I have read many articles on the topic of performance that explain apply is slow. I have also seen a disclaimer in the docs about how apply is simply a convenience function for passing UDFs (can’t seem to find that now). So, the general consensus is that apply should be avoided if possible. However, this raises the following questions:
If apply is so bad, then why is it in the API?
How and when should I make my code apply-free?

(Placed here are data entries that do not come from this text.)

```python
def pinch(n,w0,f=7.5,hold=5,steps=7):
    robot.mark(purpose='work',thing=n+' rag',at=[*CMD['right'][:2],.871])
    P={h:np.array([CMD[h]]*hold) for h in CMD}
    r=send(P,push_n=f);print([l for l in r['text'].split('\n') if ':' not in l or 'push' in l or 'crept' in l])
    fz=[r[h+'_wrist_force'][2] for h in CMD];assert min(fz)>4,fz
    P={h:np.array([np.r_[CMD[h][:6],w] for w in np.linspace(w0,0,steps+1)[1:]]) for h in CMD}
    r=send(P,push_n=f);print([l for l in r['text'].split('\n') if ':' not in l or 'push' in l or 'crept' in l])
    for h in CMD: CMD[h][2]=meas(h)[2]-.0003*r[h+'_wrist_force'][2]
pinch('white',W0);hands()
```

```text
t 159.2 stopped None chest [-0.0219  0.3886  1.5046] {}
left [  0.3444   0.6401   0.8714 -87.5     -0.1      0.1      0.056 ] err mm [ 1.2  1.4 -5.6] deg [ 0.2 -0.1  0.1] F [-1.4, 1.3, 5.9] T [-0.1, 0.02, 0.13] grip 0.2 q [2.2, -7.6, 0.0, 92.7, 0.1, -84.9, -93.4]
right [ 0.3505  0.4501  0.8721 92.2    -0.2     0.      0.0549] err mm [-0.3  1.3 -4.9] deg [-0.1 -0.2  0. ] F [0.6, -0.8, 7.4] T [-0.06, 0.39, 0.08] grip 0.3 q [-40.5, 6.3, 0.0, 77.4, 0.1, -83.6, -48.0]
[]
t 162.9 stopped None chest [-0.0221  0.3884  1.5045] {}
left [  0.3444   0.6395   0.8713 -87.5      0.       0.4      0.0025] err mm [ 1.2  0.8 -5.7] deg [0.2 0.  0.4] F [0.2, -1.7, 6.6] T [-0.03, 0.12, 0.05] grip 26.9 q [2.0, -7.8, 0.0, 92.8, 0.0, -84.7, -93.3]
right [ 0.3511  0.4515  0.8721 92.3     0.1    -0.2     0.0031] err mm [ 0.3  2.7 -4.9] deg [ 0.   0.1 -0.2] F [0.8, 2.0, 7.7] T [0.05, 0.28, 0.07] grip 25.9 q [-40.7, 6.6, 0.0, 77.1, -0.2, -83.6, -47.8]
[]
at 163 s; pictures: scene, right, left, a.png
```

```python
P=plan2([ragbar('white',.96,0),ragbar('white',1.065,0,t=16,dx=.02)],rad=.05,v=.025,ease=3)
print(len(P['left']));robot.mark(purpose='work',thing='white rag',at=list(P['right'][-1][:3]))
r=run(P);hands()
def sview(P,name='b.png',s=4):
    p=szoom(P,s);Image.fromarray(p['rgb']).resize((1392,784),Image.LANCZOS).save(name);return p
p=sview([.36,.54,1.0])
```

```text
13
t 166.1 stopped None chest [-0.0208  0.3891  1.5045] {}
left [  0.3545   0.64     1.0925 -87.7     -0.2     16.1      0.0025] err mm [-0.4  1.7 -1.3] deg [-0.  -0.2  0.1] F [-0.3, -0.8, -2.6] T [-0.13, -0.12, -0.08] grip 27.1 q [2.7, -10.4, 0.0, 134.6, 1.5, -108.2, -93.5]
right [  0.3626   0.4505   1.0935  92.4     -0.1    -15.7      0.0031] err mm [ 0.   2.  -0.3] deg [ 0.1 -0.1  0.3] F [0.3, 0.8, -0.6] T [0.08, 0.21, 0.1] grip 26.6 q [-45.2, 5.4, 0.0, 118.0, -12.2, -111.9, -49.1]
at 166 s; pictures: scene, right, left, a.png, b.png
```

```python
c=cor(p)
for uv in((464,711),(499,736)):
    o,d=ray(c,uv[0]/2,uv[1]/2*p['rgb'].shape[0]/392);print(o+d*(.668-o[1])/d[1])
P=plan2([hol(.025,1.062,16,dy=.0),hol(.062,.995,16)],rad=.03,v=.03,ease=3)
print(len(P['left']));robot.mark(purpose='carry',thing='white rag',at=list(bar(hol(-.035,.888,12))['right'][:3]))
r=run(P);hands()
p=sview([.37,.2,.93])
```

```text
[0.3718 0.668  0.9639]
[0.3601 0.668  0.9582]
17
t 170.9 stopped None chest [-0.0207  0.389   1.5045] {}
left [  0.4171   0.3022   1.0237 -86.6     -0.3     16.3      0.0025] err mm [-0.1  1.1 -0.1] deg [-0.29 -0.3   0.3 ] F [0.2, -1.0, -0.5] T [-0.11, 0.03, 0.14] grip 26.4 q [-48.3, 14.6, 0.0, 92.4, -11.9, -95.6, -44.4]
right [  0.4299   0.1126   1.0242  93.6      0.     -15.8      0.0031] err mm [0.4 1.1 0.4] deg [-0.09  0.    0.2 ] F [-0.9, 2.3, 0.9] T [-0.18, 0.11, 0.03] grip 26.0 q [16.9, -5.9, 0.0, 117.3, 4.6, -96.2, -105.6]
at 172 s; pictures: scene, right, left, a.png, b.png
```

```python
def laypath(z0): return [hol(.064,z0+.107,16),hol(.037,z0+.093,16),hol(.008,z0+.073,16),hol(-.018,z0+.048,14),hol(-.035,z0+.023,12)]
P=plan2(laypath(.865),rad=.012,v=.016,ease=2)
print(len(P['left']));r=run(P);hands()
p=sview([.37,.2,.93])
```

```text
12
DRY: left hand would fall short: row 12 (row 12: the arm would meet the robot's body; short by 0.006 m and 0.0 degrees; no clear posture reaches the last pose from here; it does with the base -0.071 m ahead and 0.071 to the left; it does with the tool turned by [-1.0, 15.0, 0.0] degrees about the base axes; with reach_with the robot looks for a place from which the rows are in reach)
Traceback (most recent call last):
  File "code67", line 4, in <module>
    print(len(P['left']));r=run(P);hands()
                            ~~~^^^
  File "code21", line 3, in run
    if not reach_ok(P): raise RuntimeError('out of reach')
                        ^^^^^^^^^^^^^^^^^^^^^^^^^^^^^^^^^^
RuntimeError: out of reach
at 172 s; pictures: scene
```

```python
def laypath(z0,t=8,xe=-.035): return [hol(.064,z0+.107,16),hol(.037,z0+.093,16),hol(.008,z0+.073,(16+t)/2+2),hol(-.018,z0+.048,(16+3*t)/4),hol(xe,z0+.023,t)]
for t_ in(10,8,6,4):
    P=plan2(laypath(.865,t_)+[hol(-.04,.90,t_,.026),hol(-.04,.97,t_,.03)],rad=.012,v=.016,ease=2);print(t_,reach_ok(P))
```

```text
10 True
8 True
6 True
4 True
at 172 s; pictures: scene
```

Are there ever any situations where apply is good (better than other possible solutions)?
df[[y.lower()in x.lower()for x, y in zip(df['Title'], df['Name'])]]NameTitleValue1 donald welcome to donald's castle 10
2 minnie Minnie mouse clubhouse 86
%timeit df[df.apply(lambda x: x['Name'].lower()in x['Title'].lower(), axis=1)]%timeit df[[y.lower()in x.lower()for x, y in zip(df['Title'], df['Name'])]]2.85 ms ±38.4µs per loop (mean ± std. dev. of 7 runs,100 loops each)788µs ±16.4µs per loop (mean ± std. dev. of 7 runs,1000 loops each)
%timeit df.apply(pd.to_datetime, errors='coerce')%timeit pd.to_datetime(df.stack(), errors='coerce').unstack()%timeit pd.concat([pd.to_datetime(df[c], errors='coerce')for c in df], axis=1)%timeit for c in df.columns: df[c]= pd.to_datetime(df[c], errors='coerce')5.49 ms ±247µs per loop (mean ± std. dev. of 7 runs,100 loops each)3.94 ms ±48.1µs per loop (mean ± std. dev. of 7 runs,100 loops each)3.16 ms ±216µs per loop (mean ± std. dev. of 7 runs,100 loops each)2.41 ms ±1.71 ms per loop (mean ± std. dev. of 7 runs,1 loop each)
您可以对其他操作(例如字符串操作或转换为类别)进行类似的设置。
u = df.apply(lambda x: x.str.contains(...))
v = df.apply(lambda x: x.astype(category))
伏/秒
u = pd.concat([df[c].str.contains(...)for c in df], axis=1)
v = df.copy()for c in df:
v[c]= df[c].astype(category)
We start by addressing the questions in the OP, one by one.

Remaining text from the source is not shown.